La arquitectura religiosa ha sido considerada desde la antigüedad como una de las construcciones más impactantes y duraderas que haya creado la humanidad. En la mayoría de las diferentes culturas, los templos más antiguos eran promovidos por el poder establecido (reyes, faraones, dictadores, clero…), que obligaba a pagar al pueblo impuestos para sufragar la construcción, mientras los más pobres y los esclavos eran utilizados como mano de obra gratuita.
Posteriormente, cuando el poder dejó se ser el promotor de estos templos, fueron los fieles de las distintas confesiones los que con su dinero o su trabajo hicieron posible su construcción, para asegurarse tanto su lugar en el más allá como la supervivencia de sus creencias y sus lugares de reunión.
Dentro de la evolución de estilos que han sufrido los templos y la arquitetura religiosa a largo de la historia, destaca uno por encima de todos: el gótico, ya que se atrevió a desafiar las leyes de la gravedad, cambiando la manera de transmitir las cargas al terreno y también creando un clima que acercase los fieles a Dios. Este estilo, nacido en Francia a finales del siglo XII, se extendió por toda Europa hasta finales del XV.
La arquitectura gótica fue la primera en alcanzar el cielo y celebrar la perfección del universo de Dios. Su edificio más representativo fue la catedral, considerada como el núcleo principal de la ciudad y centro de la vida medieval: una construcción de dimensiones sobrecogedorasu cuya ejecución se prolongaba durante largos periodos de tiempo, porque apenas se disponía de medios y mano de obra.
La estructura de las catedrales góticas estaba realizada con delgadas columnas interiores convertidas en finos baquetones, elementos de gran altura e increíble esbeltez, que crecían y parecían no tener fin, en su afán por ascender y alcanzar a Dios. En sus fachadas sobresalían torres y pináculos como puntas de flechas que apuntaban al cielo.
Los interiores góticos eran luminosos, brillantes y espaciosos, gracias a que el muro exterior perdía parte de su función estructural de muro de carga y pasaba a ser un muro de cerramiento, porque el nuevo sistema constructivo concentraba los empujes en puntos concretos.

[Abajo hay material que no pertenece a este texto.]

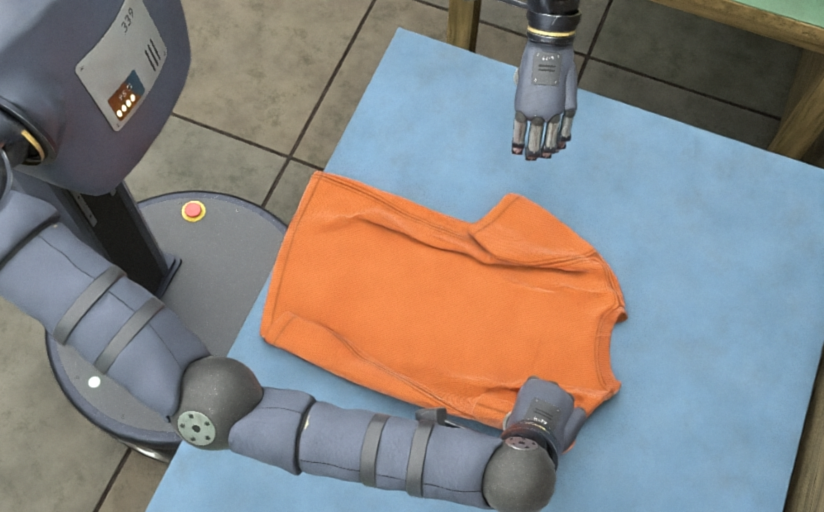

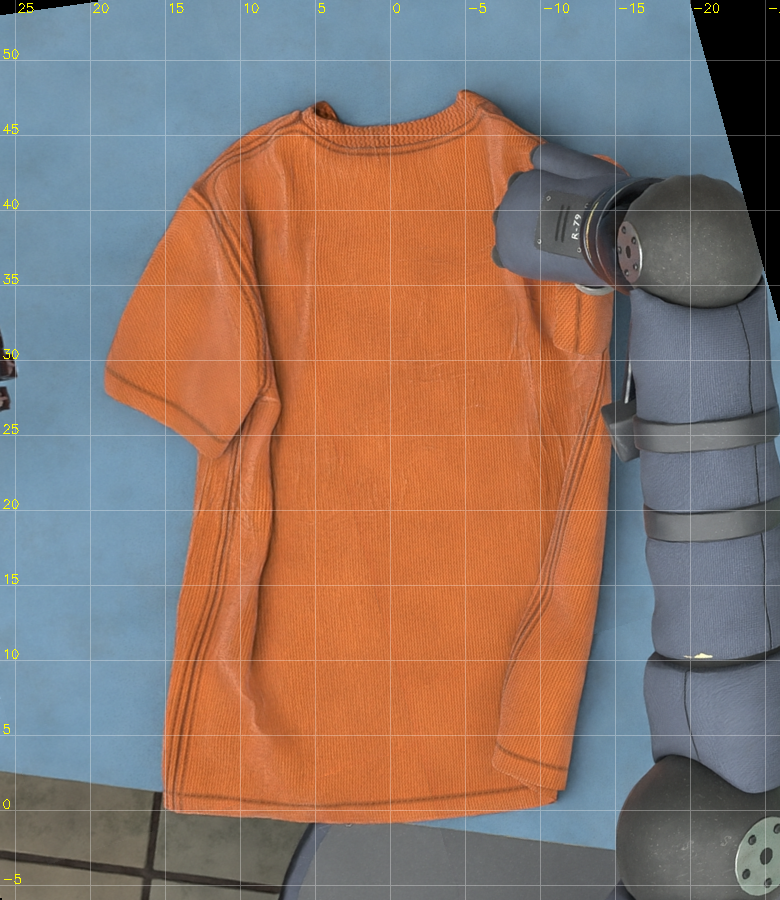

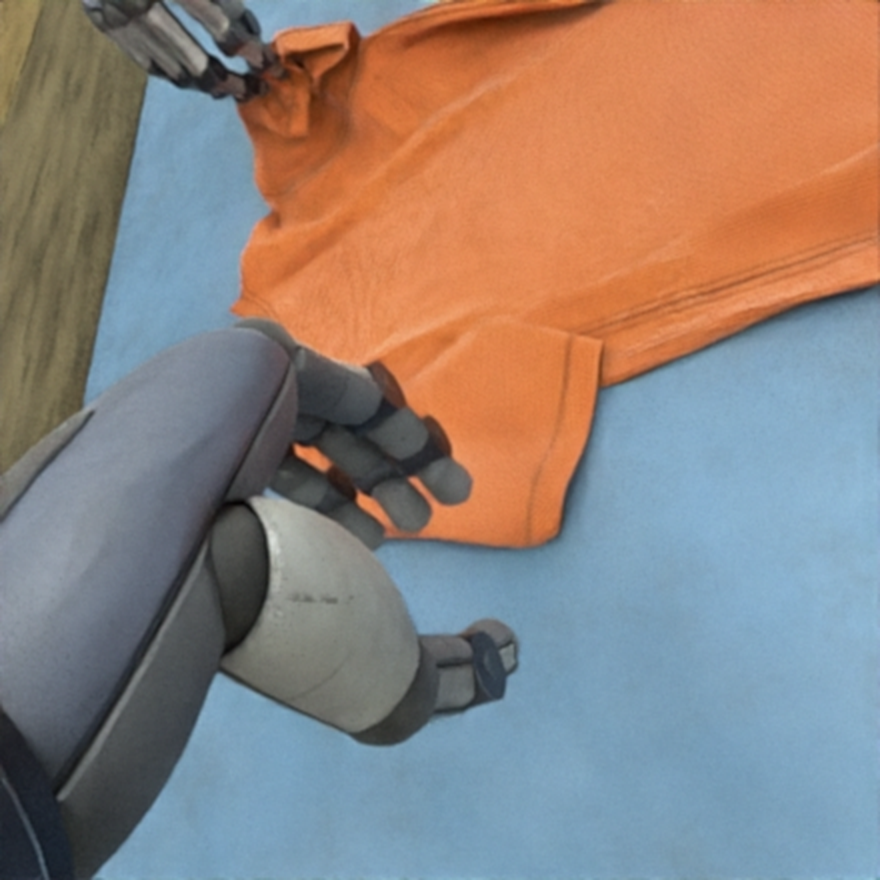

Los muros exteriores incorporaban hermosas vidrieras, una nueva forma de adorar a Dios. A la entrada de la catedral, por regla general, se colocaba un gran rosetón que iluminaba el interior y representaba la puerta del cielo, una auténtica cortina mística entre la luz de Dios y el corazón de los fieles.
En la actualidad, diseñar espacios sagrados para el culto, que trasciendan más allá del plano terrestre y puramente material y pasen a formar parte de un universo de subjetividad y fe, no es tarea fácil para los arquitectos, porque, antiguamente, toda la imaginería de las Iglesias y los grupos escultóricos de las procesiones iban destinados a un público que no sabía leer, y al que había que transmitir la fe de una manera inteligible.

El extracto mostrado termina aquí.